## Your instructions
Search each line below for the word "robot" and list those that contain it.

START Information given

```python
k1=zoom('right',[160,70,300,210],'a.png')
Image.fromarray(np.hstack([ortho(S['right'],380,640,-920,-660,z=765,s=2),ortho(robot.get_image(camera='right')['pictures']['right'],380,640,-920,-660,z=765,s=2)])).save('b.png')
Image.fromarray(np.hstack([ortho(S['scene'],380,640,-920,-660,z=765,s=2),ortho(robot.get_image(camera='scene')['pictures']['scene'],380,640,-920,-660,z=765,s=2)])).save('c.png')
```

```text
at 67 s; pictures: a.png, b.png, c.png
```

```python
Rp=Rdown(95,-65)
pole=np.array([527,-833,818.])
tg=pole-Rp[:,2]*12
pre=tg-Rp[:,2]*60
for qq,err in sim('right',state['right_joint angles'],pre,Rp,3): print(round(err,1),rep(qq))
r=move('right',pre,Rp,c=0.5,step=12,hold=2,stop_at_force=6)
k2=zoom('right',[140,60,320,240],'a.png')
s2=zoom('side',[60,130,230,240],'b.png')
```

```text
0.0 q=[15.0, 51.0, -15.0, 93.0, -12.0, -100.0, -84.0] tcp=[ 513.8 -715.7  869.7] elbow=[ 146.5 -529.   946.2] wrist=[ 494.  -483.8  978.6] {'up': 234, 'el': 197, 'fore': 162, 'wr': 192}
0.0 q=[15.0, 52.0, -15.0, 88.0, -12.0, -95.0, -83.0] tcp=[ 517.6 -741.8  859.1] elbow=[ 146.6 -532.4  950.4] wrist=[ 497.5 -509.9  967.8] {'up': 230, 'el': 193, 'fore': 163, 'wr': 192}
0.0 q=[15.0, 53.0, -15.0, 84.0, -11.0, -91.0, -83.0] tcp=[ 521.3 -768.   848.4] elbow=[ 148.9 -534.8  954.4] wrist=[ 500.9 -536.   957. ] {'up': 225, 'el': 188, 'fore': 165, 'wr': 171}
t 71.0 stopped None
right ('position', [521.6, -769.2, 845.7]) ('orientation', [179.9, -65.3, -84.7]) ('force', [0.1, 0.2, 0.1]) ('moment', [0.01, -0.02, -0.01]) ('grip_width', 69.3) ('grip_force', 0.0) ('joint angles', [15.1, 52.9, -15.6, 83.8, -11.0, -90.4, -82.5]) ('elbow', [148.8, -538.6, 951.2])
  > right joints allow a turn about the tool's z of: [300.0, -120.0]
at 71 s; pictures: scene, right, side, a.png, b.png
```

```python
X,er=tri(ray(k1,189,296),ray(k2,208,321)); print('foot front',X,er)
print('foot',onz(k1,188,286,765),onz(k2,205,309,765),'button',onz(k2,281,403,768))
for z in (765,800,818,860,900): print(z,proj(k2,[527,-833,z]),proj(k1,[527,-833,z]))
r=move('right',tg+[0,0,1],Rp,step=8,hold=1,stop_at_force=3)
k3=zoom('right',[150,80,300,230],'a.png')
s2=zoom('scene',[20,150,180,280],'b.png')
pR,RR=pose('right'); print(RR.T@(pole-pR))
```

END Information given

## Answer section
Image.fromarray(np.hstack([ortho(S['right'],380,640,-920,-660,z=765,s=2),ortho(robot.get_image(camera='right')['pictures']['right'],380,640,-920,-660,z=765,s=2)])).save('b.png')
Image.fromarray(np.hstack([ortho(S['scene'],380,640,-920,-660,z=765,s=2),ortho(robot.get_image(camera='scene')['pictures']['scene'],380,640,-920,-660,z=765,s=2)])).save('c.png')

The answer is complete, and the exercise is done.